Part of the UK Ministry of Defence element of the STOW programme investigated the time and cost drivers pertaining to the entire process of the rapid generation of Synthetic Natural Environments (SNE) databases. Data requirements, products, information and systems were analysed to identify bottlenecks and gaps. Traditionally, construction of SNE databases is a time consuming and very labour intensive exercise. It involves a very high degree of effort to generate the required source terrain and feature data, and significant further effort to convert source data into a compiled SNE database.
Standard military datasets are typically used to provide the bulk of the data for a SNE database (e.g. DTED and DFAD). However, such datasets may not be available for the specific area of interest, they may be at an inappropriate scale, they require augmentation and they are likely to be based on out-of-date mapping sources. An alternative worldwide and up-to-date source is required. The new series of Earth Observing satellites are creating a large archive of up-to-date geospatial data. The major blockage has moved down the value-added chain and it is the conversion of data into information that has become the major time and cost driver.
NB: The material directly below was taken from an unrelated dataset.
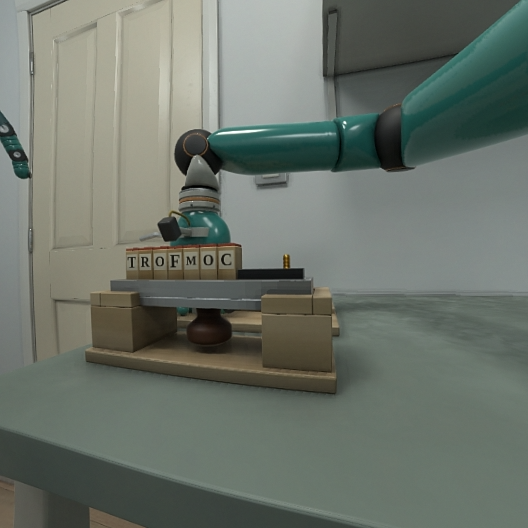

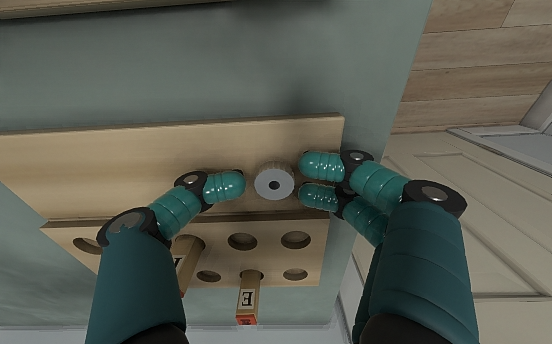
An approach to automated feature extraction from EO imagery is presented which uses an object-orientated geodata model as the framework to store contextual knowledge and to use this in the control of feature extraction routines. The problem of geographic extraction has proved complex and ideally requires the incorporation of contextual clues similar to those used by human interpreters of imagery. Often the feature recognition algorithms work at local levels and in a bottom-up fashion and lack the higher level control that would allow a more global understanding of parts of the image. The paper proposes a control strategy that incorporates both the global and local views.
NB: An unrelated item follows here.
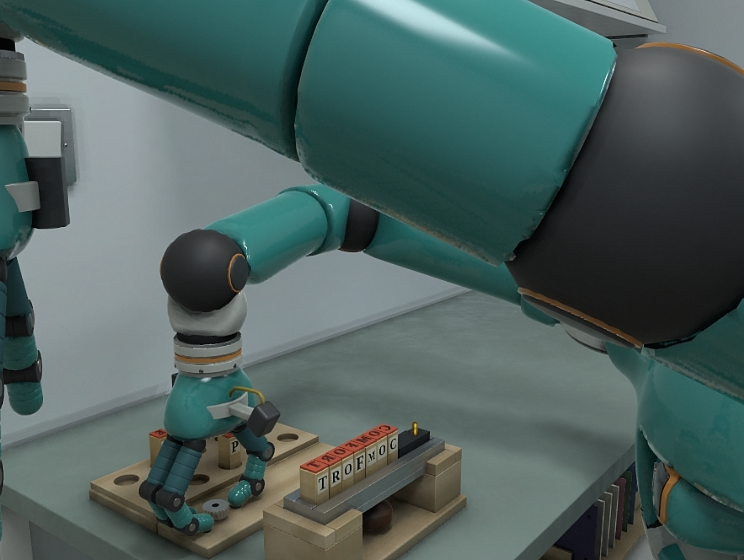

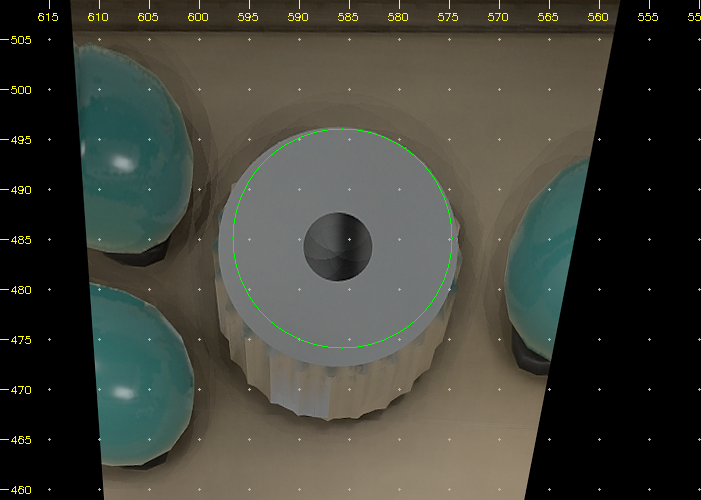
The geodata model comprises a class hierarchy representing the features under study and their likely relationships. Each class of object within this model contains criteria that need to be satisfied in order to strengthen the belief that an instance of that object type has been recognised. The criteria cannot be rigid and the system must be able to control partial recognition of objects and identify conflicts. The system described will apply these ideas to the problem of geographic object recognition, focusing on the specific requirements of linear feature extraction.